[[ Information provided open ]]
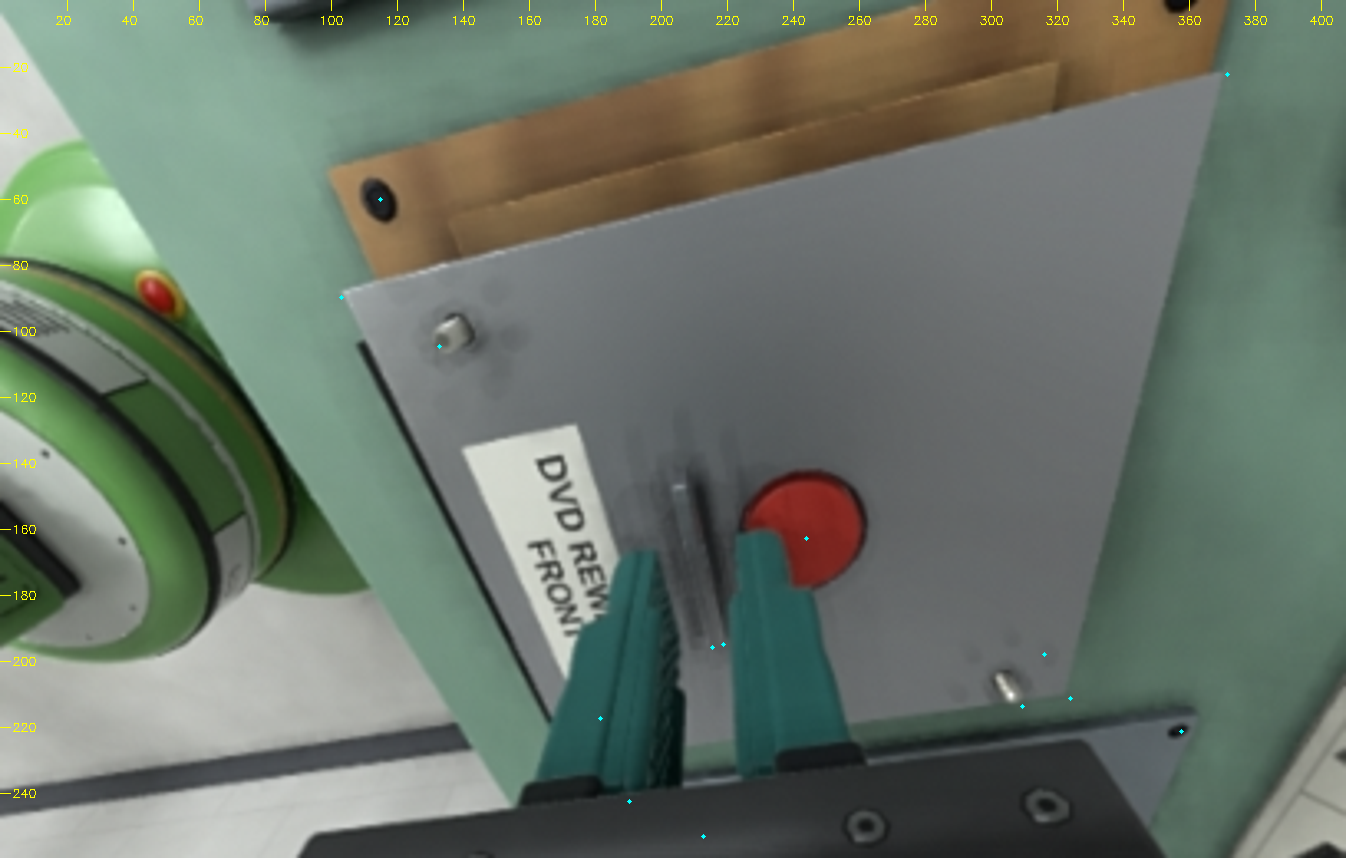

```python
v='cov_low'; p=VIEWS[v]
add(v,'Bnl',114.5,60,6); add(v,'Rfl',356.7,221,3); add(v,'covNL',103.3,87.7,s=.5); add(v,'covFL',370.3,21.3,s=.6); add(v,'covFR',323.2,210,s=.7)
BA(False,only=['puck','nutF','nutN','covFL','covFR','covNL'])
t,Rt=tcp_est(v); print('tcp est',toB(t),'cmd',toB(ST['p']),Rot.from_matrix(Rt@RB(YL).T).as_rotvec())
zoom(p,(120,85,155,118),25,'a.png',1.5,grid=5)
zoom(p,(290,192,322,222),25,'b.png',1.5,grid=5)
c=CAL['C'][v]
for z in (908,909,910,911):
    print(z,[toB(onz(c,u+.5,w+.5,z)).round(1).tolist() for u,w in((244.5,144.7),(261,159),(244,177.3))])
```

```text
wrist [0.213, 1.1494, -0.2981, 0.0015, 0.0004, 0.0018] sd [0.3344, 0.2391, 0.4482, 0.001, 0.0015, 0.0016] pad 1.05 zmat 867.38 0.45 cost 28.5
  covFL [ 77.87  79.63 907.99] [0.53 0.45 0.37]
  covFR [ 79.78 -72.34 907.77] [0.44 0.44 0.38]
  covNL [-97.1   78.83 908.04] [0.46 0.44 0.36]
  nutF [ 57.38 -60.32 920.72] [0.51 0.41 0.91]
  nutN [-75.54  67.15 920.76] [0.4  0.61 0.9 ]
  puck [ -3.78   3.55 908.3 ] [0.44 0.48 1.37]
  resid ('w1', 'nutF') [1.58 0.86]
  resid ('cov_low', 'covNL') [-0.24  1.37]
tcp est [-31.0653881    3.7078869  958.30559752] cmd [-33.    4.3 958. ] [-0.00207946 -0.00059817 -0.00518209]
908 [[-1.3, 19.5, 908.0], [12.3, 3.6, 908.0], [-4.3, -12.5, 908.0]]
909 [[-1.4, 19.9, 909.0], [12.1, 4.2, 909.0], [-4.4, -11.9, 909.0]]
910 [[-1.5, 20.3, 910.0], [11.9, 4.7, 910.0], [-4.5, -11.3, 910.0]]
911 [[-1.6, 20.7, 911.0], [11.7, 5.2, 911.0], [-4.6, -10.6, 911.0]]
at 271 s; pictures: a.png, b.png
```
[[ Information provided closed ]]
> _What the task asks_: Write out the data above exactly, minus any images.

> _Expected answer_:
```python
v='cov_low'; p=VIEWS[v]
add(v,'Bnl',114.5,60,6); add(v,'Rfl',356.7,221,3); add(v,'covNL',103.3,87.7,s=.5); add(v,'covFL',370.3,21.3,s=.6); add(v,'covFR',323.2,210,s=.7)
BA(False,only=['puck','nutF','nutN','covFL','covFR','covNL'])
t,Rt=tcp_est(v); print('tcp est',toB(t),'cmd',toB(ST['p']),Rot.from_matrix(Rt@RB(YL).T).as_rotvec())
zoom(p,(120,85,155,118),25,'a.png',1.5,grid=5)
zoom(p,(290,192,322,222),25,'b.png',1.5,grid=5)
c=CAL['C'][v]
for z in (908,909,910,911):
    print(z,[toB(onz(c,u+.5,w+.5,z)).round(1).tolist() for u,w in((244.5,144.7),(261,159),(244,177.3))])
```

```text
wrist [0.213, 1.1494, -0.2981, 0.0015, 0.0004, 0.0018] sd [0.3344, 0.2391, 0.4482, 0.001, 0.0015, 0.0016] pad 1.05 zmat 867.38 0.45 cost 28.5
  covFL [ 77.87  79.63 907.99] [0.53 0.45 0.37]
  covFR [ 79.78 -72.34 907.77] [0.44 0.44 0.38]
  covNL [-97.1   78.83 908.04] [0.46 0.44 0.36]
  nutF [ 57.38 -60.32 920.72] [0.51 0.41 0.91]
  nutN [-75.54  67.15 920.76] [0.4  0.61 0.9 ]
  puck [ -3.78   3.55 908.3 ] [0.44 0.48 1.37]
  resid ('w1', 'nutF') [1.58 0.86]
  resid ('cov_low', 'covNL') [-0.24  1.37]
tcp est [-31.0653881    3.7078869  958.30559752] cmd [-33.    4.3 958. ] [-0.00207946 -0.00059817 -0.00518209]
908 [[-1.3, 19.5, 908.0], [12.3, 3.6, 908.0], [-4.3, -12.5, 908.0]]
909 [[-1.4, 19.9, 909.0], [12.1, 4.2, 909.0], [-4.4, -11.9, 909.0]]
910 [[-1.5, 20.3, 910.0], [11.9, 4.7, 910.0], [-4.5, -11.3, 910.0]]
911 [[-1.6, 20.7, 911.0], [11.7, 5.2, 911.0], [-4.6, -10.6, 911.0]]
at 271 s; pictures: a.png, b.png
```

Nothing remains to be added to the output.